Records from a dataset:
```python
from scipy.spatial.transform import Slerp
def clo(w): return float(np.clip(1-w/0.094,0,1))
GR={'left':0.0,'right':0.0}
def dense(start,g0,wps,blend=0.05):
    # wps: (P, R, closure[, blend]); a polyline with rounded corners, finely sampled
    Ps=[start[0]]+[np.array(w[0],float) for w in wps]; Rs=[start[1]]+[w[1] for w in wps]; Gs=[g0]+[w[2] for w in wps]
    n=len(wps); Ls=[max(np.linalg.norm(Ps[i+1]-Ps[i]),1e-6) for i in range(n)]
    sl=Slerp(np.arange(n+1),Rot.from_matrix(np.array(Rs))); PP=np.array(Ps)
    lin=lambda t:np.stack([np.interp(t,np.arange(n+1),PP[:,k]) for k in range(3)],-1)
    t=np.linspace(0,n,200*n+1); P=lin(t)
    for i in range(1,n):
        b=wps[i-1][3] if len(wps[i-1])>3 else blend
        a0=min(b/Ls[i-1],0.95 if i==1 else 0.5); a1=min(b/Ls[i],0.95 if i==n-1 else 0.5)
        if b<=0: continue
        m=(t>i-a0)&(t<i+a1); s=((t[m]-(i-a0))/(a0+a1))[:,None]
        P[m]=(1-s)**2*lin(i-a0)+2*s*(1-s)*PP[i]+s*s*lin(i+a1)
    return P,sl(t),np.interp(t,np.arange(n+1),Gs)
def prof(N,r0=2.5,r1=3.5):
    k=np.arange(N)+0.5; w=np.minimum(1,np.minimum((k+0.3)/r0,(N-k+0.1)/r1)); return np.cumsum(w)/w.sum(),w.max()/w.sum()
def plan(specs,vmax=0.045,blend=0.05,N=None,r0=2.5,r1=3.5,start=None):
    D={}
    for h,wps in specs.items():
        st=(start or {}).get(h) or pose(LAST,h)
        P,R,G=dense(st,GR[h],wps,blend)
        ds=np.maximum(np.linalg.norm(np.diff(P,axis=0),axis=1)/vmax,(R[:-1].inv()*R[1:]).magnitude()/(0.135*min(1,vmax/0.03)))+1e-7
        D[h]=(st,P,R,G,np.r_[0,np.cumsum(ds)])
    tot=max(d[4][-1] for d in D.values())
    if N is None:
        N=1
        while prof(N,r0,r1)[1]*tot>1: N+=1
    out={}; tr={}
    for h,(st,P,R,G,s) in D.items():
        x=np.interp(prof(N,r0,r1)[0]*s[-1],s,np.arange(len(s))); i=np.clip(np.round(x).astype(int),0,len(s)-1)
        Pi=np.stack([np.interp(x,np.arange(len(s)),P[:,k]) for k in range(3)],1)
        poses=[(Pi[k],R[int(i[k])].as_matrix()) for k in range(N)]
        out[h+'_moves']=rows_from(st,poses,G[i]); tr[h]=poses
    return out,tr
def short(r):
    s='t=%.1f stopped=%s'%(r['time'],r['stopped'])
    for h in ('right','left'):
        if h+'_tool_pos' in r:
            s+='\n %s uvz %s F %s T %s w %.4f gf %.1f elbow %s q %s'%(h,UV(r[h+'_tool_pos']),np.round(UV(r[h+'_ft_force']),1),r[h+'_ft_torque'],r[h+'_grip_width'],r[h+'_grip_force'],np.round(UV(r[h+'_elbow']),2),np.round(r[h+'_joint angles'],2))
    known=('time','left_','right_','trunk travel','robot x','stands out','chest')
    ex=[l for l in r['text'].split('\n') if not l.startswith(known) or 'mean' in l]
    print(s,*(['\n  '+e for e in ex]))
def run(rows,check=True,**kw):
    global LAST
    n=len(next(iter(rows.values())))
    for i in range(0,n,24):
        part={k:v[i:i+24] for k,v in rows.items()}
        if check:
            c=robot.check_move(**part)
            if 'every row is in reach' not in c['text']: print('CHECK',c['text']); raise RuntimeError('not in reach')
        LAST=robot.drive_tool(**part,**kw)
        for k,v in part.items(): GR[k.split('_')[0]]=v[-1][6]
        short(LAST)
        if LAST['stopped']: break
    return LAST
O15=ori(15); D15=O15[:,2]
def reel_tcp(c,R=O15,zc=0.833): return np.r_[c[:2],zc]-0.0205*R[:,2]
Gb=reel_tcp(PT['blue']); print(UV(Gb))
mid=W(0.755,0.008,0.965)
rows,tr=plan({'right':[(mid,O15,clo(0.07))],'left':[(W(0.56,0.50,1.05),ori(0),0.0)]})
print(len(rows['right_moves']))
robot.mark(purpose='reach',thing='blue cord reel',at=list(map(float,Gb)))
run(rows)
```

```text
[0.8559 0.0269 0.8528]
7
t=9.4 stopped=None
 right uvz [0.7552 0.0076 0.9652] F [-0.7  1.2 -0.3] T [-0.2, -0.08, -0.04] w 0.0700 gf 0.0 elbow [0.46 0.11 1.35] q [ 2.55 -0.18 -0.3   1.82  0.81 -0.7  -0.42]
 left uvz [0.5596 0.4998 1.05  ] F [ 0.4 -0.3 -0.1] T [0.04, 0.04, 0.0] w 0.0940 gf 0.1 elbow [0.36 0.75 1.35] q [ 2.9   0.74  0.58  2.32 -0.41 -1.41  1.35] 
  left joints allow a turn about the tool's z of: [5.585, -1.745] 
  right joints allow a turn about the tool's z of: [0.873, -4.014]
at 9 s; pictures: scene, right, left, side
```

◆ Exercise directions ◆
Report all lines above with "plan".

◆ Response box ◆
def plan(specs,vmax=0.045,blend=0.05,N=None,r0=2.5,r1=3.5,start=None):
rows,tr=plan({'right':[(mid,O15,clo(0.07))],'left':[(W(0.56,0.50,1.05),ori(0),0.0)]})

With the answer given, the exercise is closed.